Dictionary of National Biography, 1885-1900/Thomas, John Wesley
THOMAS, JOHN WESLEY (1798–1872), translator of Dante, born on 4 Aug. 1798 at Exeter, was the son of John Thomas, a tradesman and leading Wesleyan local preacher in that city. In 1820 he went to London, attaching himself to the Hinde Street circuit, and in 1822 entered the itinerating ranks of the Wesleyan ministry. After fifty years of active ministerial effort he died at Dumfries on 7 Feb. 1872.
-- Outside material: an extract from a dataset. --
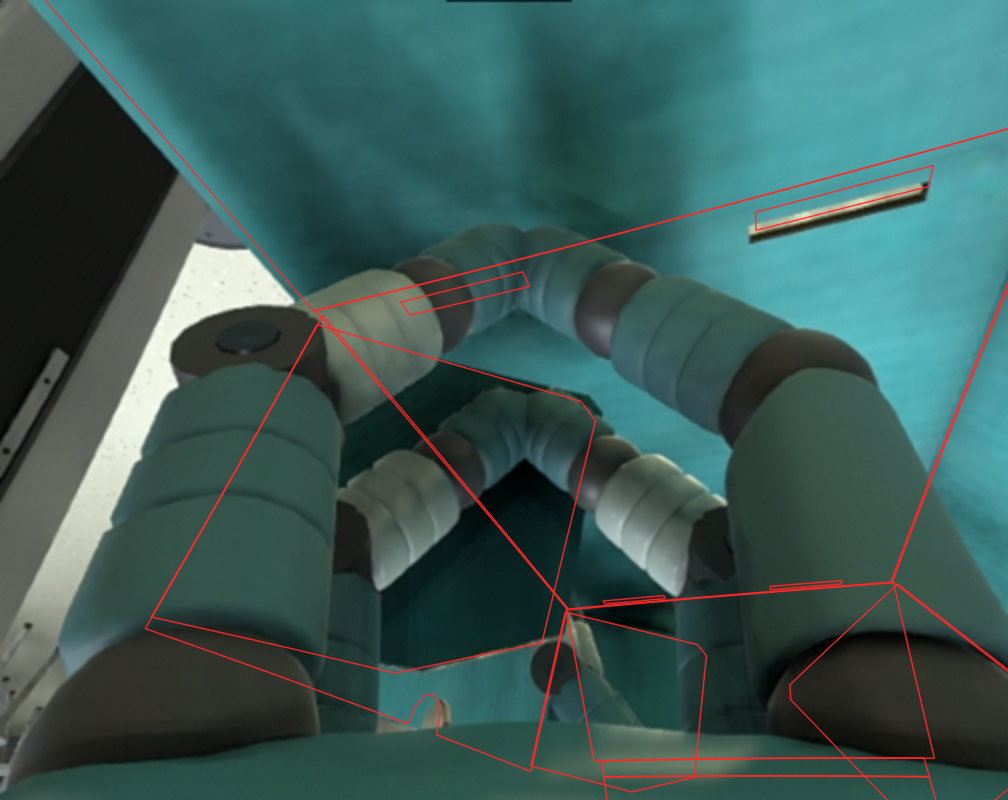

Although for the most part self-educated, Thomas was a considerable linguist, a poet of some capacity, and an artist of ability. He contributed largely to the ‘Wesleyan Methodist Magazine’ and other periodicals. His most important published works are: 1. ‘An Apology for Don Juan,’ cantos i. and ii. 1824; 3rd ed. with canto iii. 1850; new edition, 1855; this is a review and criticism of Lord Byron's poetry written in the ‘Don Juan’ stanza. 2. ‘Lyra Britannica, or Select Beauties of Modern English Poetry,’ 1830. 3. ‘The Trilogy of Dante: “Inferno,” 1859; “Purgatorio,” 1862; “Paradiso,” 1866.’ An able translation of Dante's poem in the metre of the original, with scholarly notes and appendices. Its merits have been generally admitted by English students of Dante. 4. ‘The Lord's Day, or the Christian Sabbath: its History, Obligation, Importance, and Blessedness,’ 1865. 5. ‘Poems on Sacred, Classical, Mediæval, and Modern Subjects,’ 1867. 6. ‘The War of the Surplice: a Poem in Three Cantos,’ 2nd ed. 1871; the troubles in 1845 of Henry Phillpotts [q. v.], bishop of Exeter, are the subject of this poem. 7. ‘The Tower, the Temple, and the Minster: the Historical and Biographical Associations of the Tower of London, St. Paul's Cathedral, and Westminster Abbey,’ 1873. 8. ‘William the Silent, Prince of Orange,’ 1873.
[Christopher's Poets of Methodism, 1875, pp. 344–66; Methodist Recorder, February 1872, pp. 79, 91; Christian World, 16 Feb. 1872; Athenæum, 1872, i. 337; Boase and Courtney's Bibl. Cornub.]